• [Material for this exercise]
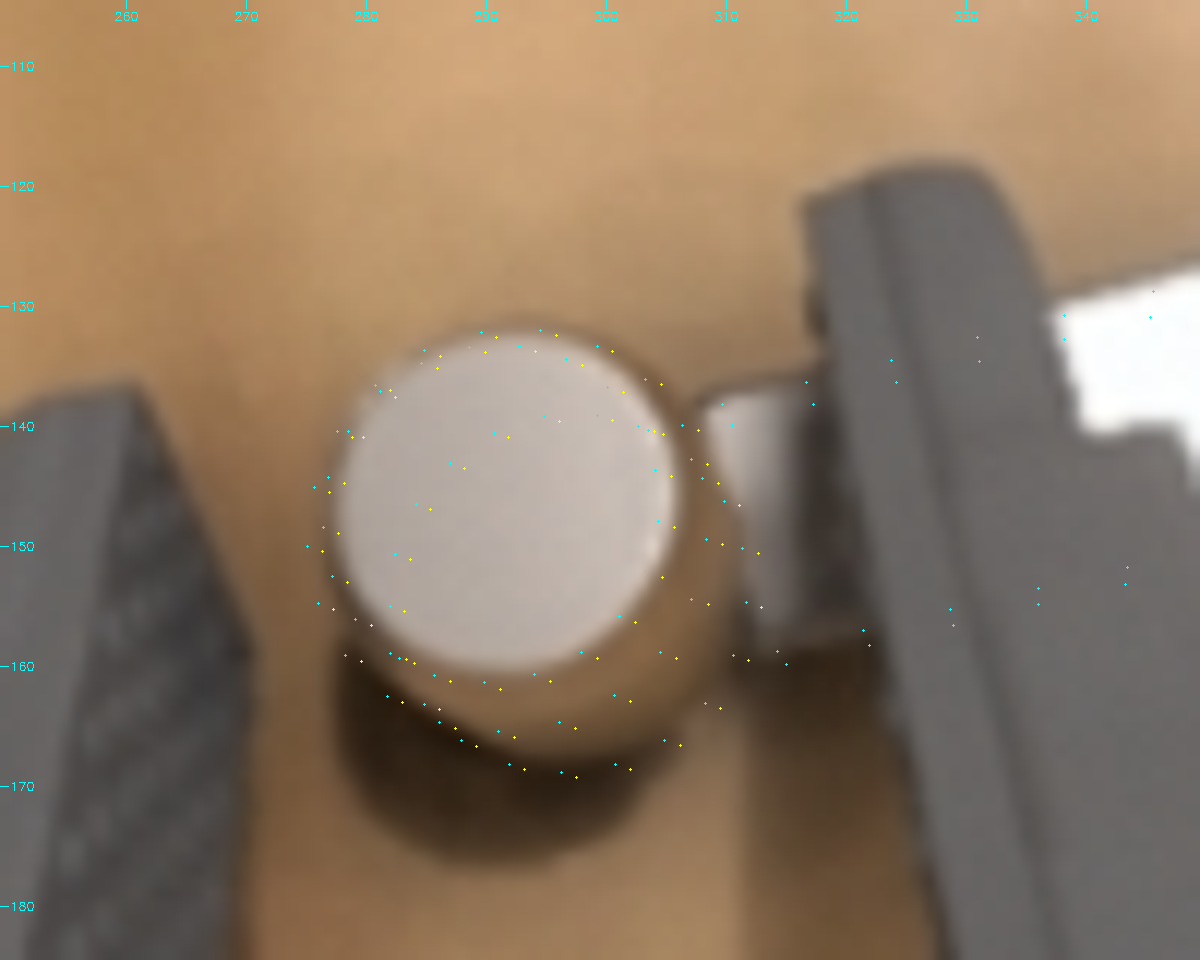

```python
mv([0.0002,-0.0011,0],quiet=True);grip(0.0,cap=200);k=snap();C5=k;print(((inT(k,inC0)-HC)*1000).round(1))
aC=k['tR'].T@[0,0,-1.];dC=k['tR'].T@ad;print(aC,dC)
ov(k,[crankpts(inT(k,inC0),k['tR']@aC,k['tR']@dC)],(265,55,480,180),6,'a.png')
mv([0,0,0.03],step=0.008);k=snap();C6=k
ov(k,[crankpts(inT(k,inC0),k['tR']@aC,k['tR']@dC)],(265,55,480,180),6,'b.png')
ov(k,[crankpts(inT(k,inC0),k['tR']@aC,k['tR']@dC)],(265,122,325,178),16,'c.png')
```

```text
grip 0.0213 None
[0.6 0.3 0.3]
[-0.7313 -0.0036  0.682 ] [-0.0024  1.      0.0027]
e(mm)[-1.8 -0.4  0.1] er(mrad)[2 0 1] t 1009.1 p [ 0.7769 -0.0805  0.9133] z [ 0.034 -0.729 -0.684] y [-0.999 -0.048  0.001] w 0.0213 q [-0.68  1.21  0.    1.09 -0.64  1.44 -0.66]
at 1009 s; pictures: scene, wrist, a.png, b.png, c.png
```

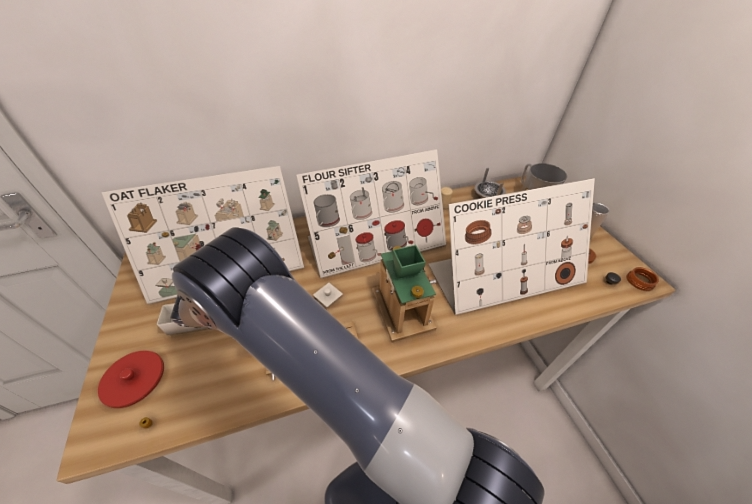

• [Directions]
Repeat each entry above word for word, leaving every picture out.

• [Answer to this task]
```python
mv([0.0002,-0.0011,0],quiet=True);grip(0.0,cap=200);k=snap();C5=k;print(((inT(k,inC0)-HC)*1000).round(1))
aC=k['tR'].T@[0,0,-1.];dC=k['tR'].T@ad;print(aC,dC)
ov(k,[crankpts(inT(k,inC0),k['tR']@aC,k['tR']@dC)],(265,55,480,180),6,'a.png')
mv([0,0,0.03],step=0.008);k=snap();C6=k
ov(k,[crankpts(inT(k,inC0),k['tR']@aC,k['tR']@dC)],(265,55,480,180),6,'b.png')
ov(k,[crankpts(inT(k,inC0),k['tR']@aC,k['tR']@dC)],(265,122,325,178),16,'c.png')
```

```text
grip 0.0213 None
[0.6 0.3 0.3]
[-0.7313 -0.0036  0.682 ] [-0.0024  1.      0.0027]
e(mm)[-1.8 -0.4  0.1] er(mrad)[2 0 1] t 1009.1 p [ 0.7769 -0.0805  0.9133] z [ 0.034 -0.729 -0.684] y [-0.999 -0.048  0.001] w 0.0213 q [-0.68  1.21  0.    1.09 -0.64  1.44 -0.66]
at 1009 s; pictures: scene, wrist, a.png, b.png, c.png
```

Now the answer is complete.